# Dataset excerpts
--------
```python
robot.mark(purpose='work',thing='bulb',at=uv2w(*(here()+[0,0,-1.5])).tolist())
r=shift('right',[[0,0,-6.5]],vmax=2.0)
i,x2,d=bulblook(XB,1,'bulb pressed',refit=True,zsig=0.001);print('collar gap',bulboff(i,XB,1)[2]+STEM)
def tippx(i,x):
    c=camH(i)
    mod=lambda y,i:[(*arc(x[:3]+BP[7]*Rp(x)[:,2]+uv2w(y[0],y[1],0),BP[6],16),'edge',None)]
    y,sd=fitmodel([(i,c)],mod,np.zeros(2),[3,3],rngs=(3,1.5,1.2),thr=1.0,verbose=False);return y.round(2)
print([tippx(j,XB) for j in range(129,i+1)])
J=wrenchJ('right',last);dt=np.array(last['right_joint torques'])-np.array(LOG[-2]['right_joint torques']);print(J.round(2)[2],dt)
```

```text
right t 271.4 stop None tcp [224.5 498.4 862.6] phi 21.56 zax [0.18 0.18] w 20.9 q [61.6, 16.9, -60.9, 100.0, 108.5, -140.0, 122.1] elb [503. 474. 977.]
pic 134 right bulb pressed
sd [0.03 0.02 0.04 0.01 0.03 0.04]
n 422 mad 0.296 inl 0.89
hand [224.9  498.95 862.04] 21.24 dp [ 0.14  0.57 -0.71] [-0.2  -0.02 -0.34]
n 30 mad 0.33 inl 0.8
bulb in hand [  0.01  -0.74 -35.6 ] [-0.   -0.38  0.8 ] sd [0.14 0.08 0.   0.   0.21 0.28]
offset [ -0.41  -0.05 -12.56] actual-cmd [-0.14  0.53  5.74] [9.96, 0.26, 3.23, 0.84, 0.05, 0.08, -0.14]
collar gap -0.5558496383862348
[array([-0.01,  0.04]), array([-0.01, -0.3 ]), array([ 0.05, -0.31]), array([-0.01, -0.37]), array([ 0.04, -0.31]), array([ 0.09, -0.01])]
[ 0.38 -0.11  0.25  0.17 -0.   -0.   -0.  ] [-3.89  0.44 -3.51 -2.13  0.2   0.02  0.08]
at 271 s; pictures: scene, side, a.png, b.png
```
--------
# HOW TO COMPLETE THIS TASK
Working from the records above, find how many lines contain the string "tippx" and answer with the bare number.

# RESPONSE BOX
2